> We're in crisis. As of 2025, 40% of fourth graders are reading below basic levels
How much of this crisis is due to the social engineering being attempted in school districts across America? Case in point: San Francisco schools decided a couple of years ago that they would no longer teach Algebra in 8th grade. Why? Because too many kids of a certain demographic were failing it. So let's just not teach it! No class, so nobody fails it, right?
It took a proposition on a ballot (i.e., an election) [1] to force the SFUSD to put Algebra back in 8th grade!
I have kids in SFUSD. It often feels like the SFUSD does not care about the average and above average kids; all they focus on is the bottom layer. And even there, they do a terrible job. There was a student who got straight F's in each and every class, and still managed to be a senior in High School! [2]

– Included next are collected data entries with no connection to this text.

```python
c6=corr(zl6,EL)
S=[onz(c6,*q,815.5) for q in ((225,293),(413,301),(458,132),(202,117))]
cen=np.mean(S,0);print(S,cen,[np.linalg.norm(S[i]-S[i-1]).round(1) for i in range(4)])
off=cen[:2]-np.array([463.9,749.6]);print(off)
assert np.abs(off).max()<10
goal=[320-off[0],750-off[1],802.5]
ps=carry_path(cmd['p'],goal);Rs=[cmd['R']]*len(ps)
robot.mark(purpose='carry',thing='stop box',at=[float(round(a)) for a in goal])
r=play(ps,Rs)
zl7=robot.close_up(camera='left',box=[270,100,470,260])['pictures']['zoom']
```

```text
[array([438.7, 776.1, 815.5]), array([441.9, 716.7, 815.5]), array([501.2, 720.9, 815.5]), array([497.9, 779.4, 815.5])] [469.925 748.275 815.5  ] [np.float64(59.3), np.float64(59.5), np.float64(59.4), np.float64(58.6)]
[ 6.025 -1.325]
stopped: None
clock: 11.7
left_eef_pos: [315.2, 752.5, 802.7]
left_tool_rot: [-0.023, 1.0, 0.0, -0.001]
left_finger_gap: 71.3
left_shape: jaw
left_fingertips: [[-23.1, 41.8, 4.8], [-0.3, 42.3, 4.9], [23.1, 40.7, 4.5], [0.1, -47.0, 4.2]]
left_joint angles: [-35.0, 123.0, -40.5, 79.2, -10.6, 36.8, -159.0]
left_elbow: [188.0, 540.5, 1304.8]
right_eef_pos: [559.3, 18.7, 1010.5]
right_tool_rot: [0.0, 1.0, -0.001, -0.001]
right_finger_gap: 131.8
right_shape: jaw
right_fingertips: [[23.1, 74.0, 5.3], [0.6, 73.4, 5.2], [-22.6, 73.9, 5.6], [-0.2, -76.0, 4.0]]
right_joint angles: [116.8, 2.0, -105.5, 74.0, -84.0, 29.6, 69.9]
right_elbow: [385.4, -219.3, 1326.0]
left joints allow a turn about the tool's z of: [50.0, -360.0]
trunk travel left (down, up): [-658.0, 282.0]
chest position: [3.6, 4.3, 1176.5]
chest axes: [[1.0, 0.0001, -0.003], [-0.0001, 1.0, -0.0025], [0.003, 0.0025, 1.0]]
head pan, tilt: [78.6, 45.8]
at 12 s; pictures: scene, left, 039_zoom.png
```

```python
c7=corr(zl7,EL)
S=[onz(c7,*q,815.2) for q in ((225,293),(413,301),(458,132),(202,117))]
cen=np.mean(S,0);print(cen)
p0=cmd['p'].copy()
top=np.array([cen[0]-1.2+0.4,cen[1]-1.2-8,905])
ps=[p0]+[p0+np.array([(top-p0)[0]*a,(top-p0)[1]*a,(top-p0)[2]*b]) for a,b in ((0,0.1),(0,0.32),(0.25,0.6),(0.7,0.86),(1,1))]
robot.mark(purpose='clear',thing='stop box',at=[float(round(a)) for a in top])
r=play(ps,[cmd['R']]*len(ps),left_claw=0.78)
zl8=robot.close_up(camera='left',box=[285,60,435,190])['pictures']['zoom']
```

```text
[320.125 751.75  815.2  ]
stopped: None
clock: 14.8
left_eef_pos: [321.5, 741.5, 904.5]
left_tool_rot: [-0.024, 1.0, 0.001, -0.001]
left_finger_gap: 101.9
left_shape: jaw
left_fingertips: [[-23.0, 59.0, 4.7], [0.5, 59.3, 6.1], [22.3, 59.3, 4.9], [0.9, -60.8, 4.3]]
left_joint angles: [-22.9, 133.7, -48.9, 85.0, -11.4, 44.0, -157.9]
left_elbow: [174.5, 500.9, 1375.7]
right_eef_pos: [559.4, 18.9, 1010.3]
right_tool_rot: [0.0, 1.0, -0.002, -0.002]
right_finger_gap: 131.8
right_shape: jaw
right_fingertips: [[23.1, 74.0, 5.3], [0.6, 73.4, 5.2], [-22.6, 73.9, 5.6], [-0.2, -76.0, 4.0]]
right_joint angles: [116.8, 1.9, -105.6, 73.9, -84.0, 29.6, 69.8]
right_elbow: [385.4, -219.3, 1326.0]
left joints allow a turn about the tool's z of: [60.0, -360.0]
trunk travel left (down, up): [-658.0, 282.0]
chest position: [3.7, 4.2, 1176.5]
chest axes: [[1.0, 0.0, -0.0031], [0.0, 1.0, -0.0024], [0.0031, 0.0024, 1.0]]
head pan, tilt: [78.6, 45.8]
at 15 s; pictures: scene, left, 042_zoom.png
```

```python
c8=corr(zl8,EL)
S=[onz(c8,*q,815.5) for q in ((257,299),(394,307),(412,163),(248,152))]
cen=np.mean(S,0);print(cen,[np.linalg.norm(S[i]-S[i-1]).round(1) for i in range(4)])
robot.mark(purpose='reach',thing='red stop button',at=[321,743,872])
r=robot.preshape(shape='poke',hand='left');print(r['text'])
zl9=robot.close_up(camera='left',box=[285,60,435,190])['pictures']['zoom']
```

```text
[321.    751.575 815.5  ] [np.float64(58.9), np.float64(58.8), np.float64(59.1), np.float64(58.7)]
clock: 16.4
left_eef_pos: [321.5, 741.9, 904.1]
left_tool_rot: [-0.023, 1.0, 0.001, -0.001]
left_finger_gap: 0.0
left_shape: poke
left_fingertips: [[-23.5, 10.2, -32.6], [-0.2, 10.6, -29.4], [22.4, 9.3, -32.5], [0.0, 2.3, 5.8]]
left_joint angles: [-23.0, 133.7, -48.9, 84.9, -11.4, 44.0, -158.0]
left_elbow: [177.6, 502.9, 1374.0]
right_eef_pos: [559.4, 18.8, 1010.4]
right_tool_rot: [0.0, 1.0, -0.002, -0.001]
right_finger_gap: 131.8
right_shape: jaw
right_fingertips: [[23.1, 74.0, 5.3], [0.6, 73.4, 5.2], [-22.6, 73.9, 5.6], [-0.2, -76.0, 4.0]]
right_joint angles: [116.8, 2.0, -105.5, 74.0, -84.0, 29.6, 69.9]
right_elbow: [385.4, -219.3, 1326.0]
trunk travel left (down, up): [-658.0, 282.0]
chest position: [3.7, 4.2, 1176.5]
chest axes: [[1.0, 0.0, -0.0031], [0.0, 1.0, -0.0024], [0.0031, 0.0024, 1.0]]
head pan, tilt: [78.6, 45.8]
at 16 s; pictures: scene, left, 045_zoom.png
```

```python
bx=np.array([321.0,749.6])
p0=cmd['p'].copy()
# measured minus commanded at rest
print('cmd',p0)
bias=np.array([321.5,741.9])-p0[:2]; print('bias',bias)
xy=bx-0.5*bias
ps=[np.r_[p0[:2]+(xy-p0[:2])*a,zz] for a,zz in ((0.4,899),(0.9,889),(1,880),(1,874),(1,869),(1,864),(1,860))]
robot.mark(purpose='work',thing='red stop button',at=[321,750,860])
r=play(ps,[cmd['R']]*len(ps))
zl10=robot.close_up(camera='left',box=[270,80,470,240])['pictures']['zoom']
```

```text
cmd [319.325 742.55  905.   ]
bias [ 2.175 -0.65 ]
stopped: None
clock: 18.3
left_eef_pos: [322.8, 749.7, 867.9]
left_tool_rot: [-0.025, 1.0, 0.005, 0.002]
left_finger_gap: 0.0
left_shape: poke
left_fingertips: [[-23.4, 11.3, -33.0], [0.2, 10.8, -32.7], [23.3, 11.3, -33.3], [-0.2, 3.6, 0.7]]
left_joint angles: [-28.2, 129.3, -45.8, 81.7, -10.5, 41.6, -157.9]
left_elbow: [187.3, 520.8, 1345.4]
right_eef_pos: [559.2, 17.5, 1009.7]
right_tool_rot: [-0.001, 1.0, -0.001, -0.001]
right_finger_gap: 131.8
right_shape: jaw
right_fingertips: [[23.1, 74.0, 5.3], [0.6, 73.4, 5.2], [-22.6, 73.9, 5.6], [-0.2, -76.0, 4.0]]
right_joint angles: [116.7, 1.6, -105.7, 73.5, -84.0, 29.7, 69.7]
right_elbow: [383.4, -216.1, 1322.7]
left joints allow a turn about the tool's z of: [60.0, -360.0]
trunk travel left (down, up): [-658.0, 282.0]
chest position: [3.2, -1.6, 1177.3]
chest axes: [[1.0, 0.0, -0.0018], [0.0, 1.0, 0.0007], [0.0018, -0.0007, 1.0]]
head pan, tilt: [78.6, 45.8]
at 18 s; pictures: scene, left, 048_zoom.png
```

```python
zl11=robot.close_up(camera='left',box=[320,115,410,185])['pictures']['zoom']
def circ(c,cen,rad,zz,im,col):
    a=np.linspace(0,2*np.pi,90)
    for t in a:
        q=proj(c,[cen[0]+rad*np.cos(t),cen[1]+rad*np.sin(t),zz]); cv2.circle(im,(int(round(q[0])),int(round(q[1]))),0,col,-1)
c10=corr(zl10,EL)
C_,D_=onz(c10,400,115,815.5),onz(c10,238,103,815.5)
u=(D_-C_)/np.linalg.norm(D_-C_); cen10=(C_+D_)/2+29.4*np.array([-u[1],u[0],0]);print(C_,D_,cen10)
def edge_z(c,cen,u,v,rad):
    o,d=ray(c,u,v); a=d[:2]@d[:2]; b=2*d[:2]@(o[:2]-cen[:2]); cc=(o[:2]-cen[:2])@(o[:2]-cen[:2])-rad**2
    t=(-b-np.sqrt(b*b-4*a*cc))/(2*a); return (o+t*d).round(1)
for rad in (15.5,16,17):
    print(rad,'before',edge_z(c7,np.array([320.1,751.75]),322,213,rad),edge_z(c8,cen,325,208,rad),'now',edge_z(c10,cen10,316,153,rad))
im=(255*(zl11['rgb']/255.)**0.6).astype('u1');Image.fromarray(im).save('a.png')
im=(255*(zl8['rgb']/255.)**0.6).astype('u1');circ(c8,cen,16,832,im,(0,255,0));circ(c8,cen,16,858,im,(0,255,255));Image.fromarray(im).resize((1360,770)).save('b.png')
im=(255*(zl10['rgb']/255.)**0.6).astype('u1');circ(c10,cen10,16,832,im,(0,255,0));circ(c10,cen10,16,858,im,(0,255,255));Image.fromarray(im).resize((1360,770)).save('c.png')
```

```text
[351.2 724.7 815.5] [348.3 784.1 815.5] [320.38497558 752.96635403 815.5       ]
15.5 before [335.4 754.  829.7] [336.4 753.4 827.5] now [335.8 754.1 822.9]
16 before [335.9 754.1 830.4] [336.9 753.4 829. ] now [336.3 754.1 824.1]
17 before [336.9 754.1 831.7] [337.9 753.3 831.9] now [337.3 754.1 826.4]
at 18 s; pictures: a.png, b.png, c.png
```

[1] https://ballotpedia.org/San_Francisco,_California,_Propositi...
[2] https://www.sfchronicle.com/bayarea/article/A-child-left-beh...
The explanation I've heard is that the national curriculum switched away from phonics and to a teaching method called "balanced literacy", and this went terribly [1]. IIRC it involved teaching kids to recognize words by their overall visual shape. I believe this is what mature readers do, but the problem is that for this to work, one first needs to have bootstrapped a robust vocabulary. And that happens via being able to sound out words, i.e. phonics.
(I'm not sure whether Cato is generally reliable, but FYI there are lots of other writeups online on the same topic. It was the first non-paywalled and reasonably complete one I found)
[1] https://www.cato.org/blog/phonics-failure-public-schools
> San Francisco schools decided a couple of years ago that they would no longer teach Algebra in 8th grade.
This has nothing to do with this at all. We're talking about 4th grader literacy nationwide and you're talking about algebra in a single area in a different grade!?
The second point where there aren't enough teachers nationwide (10% missing workforce) is probably because teachers are terribly paid, disrespected, and subject to bad working conditions.
Maybe that's why people aren't clamoring to be teachers and the quality of work is low?